Of the seven men sitting as judges only one, Ousmane Goundiam, a member of the Senegalese Supreme Court, who presided, was a magistrate. The others were deputies designated by the National Assembly to serve as judges in the present trial.

The state’s case was argued by a specially appointed procureur général, Ousmane Camara. Dia and the other accused were defended by French attorneys, who flew in from Paris, and by three Senegalese, among them, Abdoulaye Wade, the brilliant head of legal studies at the University of Dakar.

Three of Dia’s co-defendants: from left to right, Valdiodio N’Diaye, Alioune Tall, and Joseph M’Baye, respectively former Ministers of Finance, Information, and Commerce in the Dia government. Behind them are seen four of the French attorneys for the defense. (Photos courtesy Dakar-Matin, Senegalese Ministry of Information, and Photo Bracher, Dakar) — BlogGuinée.

The Case for the Prosecution

The charges against Mamadou Dia were seven:

  1. That he had ordered the expulsion of the deputies from the National Assembly Building
  2. That he had ordered the arrest of four deputies without legitimate cause or warrant
  3. That he had had the telephone lines to the President’s palace cut to prevent the President’s fulfilling his constitutional functions
  4. That he had ordered an attack on the President’s palace
  5. That he had sought to raise an armed band
  6. That he had assumed unauthorized command of the armed forces against legitimate authority and in disregard of a requisition order signed by the President under Article 24 of the Senegalese Constitution and
  7. That he had perpetrated acts against the liberty of individual citizens.

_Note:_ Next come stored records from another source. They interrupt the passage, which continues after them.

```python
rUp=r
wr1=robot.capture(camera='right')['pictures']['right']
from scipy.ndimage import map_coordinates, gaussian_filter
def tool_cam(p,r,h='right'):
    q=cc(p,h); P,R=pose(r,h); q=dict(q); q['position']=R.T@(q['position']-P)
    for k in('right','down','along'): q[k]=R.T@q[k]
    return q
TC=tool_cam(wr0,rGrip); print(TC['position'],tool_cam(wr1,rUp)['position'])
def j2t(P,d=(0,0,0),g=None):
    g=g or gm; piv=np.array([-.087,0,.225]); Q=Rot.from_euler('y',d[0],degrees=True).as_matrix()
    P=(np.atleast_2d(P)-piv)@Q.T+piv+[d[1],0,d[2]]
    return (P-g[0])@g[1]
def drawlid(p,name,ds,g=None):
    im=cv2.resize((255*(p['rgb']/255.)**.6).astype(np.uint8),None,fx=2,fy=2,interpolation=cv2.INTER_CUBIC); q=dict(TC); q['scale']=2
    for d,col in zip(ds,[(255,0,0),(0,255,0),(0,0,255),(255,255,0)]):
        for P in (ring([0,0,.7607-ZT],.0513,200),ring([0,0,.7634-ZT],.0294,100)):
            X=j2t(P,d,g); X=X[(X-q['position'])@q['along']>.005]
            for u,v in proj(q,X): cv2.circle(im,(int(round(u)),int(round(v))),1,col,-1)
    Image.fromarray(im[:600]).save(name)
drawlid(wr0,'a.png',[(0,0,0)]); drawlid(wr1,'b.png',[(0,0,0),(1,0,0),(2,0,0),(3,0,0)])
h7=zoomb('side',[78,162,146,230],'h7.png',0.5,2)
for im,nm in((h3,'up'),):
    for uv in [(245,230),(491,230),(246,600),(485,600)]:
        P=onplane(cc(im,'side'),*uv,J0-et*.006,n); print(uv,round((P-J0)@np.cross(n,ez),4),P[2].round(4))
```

Two separate but related issues, crucial to the substance of the charges, occupied the attention of the prosecution during the trial. The first concerned Mamadou Dia’s violation of the Constitution; the second, the thorny issue of party-government relations. Ultimately, the latter reduced itself to the basic question: “Which was the higher authority in the land—the party or the Constitution ?”

The prosecution’s position on the first issue, namely Mamadou Dia’s violation of the Constitution, was quite clear. In ordering the expulsion of the deputies from the Assembly, arresting four of their members, and cutting off telephone communication with the President’s palace, Dia had exceeded the limits of his constitutional authority and had trampled on the rights of parliament. His isolation of the palace clearly impeded President Léopold Senghor‘s exercise of his constitutional functions.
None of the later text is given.